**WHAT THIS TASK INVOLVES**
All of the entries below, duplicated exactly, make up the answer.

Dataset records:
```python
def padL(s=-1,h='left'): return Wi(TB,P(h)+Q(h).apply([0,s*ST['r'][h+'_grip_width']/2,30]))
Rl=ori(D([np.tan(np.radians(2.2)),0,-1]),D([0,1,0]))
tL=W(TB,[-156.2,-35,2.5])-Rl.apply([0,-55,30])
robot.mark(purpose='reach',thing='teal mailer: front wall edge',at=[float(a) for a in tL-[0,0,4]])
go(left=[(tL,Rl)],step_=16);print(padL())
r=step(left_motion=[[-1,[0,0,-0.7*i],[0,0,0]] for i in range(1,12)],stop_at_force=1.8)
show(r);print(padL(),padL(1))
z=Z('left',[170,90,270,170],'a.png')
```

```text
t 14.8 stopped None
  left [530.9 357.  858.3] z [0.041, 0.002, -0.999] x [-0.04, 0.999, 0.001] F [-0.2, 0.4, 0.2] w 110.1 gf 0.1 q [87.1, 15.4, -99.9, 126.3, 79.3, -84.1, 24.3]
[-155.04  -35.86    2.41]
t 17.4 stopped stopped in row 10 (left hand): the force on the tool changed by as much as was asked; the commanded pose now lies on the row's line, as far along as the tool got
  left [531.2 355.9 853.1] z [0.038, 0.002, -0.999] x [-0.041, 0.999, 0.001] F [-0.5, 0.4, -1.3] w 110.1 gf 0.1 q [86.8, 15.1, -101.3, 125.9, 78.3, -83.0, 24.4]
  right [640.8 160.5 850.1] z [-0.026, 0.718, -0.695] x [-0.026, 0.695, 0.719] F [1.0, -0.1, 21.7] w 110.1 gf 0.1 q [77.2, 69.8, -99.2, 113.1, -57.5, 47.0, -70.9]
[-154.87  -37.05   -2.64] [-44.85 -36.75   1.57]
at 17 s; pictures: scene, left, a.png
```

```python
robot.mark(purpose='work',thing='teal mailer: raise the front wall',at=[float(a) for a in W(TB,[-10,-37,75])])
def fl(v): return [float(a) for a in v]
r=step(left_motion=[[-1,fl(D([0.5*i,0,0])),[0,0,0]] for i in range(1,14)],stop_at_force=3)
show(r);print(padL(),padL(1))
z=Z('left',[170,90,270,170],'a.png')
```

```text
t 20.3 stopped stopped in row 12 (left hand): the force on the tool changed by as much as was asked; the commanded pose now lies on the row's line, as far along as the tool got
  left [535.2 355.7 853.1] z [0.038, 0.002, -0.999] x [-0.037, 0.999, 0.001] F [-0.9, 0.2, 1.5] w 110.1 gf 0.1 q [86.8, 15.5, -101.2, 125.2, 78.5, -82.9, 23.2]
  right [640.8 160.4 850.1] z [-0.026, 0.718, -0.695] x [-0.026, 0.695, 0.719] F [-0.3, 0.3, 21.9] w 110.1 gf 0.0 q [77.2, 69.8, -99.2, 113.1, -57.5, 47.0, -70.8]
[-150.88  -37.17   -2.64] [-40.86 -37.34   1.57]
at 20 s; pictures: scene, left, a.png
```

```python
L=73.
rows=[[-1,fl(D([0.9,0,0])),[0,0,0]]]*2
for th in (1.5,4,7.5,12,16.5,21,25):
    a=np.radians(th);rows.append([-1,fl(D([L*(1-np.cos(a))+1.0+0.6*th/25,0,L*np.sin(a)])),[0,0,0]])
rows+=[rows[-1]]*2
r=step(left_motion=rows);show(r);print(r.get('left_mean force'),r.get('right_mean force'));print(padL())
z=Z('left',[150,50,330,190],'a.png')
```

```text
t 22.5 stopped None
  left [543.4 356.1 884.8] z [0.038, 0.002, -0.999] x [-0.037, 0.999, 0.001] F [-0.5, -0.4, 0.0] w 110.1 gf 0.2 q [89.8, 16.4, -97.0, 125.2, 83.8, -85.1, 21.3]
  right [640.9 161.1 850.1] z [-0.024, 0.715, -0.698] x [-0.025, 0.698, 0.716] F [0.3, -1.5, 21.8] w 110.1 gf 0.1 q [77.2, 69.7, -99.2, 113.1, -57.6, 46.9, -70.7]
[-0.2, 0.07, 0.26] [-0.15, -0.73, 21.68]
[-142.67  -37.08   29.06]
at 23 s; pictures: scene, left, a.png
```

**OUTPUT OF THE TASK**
```python
def padL(s=-1,h='left'): return Wi(TB,P(h)+Q(h).apply([0,s*ST['r'][h+'_grip_width']/2,30]))
Rl=ori(D([np.tan(np.radians(2.2)),0,-1]),D([0,1,0]))
tL=W(TB,[-156.2,-35,2.5])-Rl.apply([0,-55,30])
robot.mark(purpose='reach',thing='teal mailer: front wall edge',at=[float(a) for a in tL-[0,0,4]])
go(left=[(tL,Rl)],step_=16);print(padL())
r=step(left_motion=[[-1,[0,0,-0.7*i],[0,0,0]] for i in range(1,12)],stop_at_force=1.8)
show(r);print(padL(),padL(1))
z=Z('left',[170,90,270,170],'a.png')
```

```text
t 14.8 stopped None
  left [530.9 357.  858.3] z [0.041, 0.002, -0.999] x [-0.04, 0.999, 0.001] F [-0.2, 0.4, 0.2] w 110.1 gf 0.1 q [87.1, 15.4, -99.9, 126.3, 79.3, -84.1, 24.3]
[-155.04  -35.86    2.41]
t 17.4 stopped stopped in row 10 (left hand): the force on the tool changed by as much as was asked; the commanded pose now lies on the row's line, as far along as the tool got
  left [531.2 355.9 853.1] z [0.038, 0.002, -0.999] x [-0.041, 0.999, 0.001] F [-0.5, 0.4, -1.3] w 110.1 gf 0.1 q [86.8, 15.1, -101.3, 125.9, 78.3, -83.0, 24.4]
  right [640.8 160.5 850.1] z [-0.026, 0.718, -0.695] x [-0.026, 0.695, 0.719] F [1.0, -0.1, 21.7] w 110.1 gf 0.1 q [77.2, 69.8, -99.2, 113.1, -57.5, 47.0, -70.9]
[-154.87  -37.05   -2.64] [-44.85 -36.75   1.57]
at 17 s; pictures: scene, left, a.png
```

```python
robot.mark(purpose='work',thing='teal mailer: raise the front wall',at=[float(a) for a in W(TB,[-10,-37,75])])
def fl(v): return [float(a) for a in v]
r=step(left_motion=[[-1,fl(D([0.5*i,0,0])),[0,0,0]] for i in range(1,14)],stop_at_force=3)
show(r);print(padL(),padL(1))
z=Z('left',[170,90,270,170],'a.png')
```

```text
t 20.3 stopped stopped in row 12 (left hand): the force on the tool changed by as much as was asked; the commanded pose now lies on the row's line, as far along as the tool got
  left [535.2 355.7 853.1] z [0.038, 0.002, -0.999] x [-0.037, 0.999, 0.001] F [-0.9, 0.2, 1.5] w 110.1 gf 0.1 q [86.8, 15.5, -101.2, 125.2, 78.5, -82.9, 23.2]
  right [640.8 160.4 850.1] z [-0.026, 0.718, -0.695] x [-0.026, 0.695, 0.719] F [-0.3, 0.3, 21.9] w 110.1 gf 0.0 q [77.2, 69.8, -99.2, 113.1, -57.5, 47.0, -70.8]
[-150.88  -37.17   -2.64] [-40.86 -37.34   1.57]
at 20 s; pictures: scene, left, a.png
```

```python
L=73.
rows=[[-1,fl(D([0.9,0,0])),[0,0,0]]]*2
for th in (1.5,4,7.5,12,16.5,21,25):
    a=np.radians(th);rows.append([-1,fl(D([L*(1-np.cos(a))+1.0+0.6*th/25,0,L*np.sin(a)])),[0,0,0]])
rows+=[rows[-1]]*2
r=step(left_motion=rows);show(r);print(r.get('left_mean force'),r.get('right_mean force'));print(padL())
z=Z('left',[150,50,330,190],'a.png')
```

```text
t 22.5 stopped None
  left [543.4 356.1 884.8] z [0.038, 0.002, -0.999] x [-0.037, 0.999, 0.001] F [-0.5, -0.4, 0.0] w 110.1 gf 0.2 q [89.8, 16.4, -97.0, 125.2, 83.8, -85.1, 21.3]
  right [640.9 161.1 850.1] z [-0.024, 0.715, -0.698] x [-0.025, 0.698, 0.716] F [0.3, -1.5, 21.8] w 110.1 gf 0.1 q [77.2, 69.7, -99.2, 113.1, -57.6, 46.9, -70.7]
[-0.2, 0.07, 0.26] [-0.15, -0.73, 21.68]
[-142.67  -37.08   29.06]
at 23 s; pictures: scene, left, a.png
```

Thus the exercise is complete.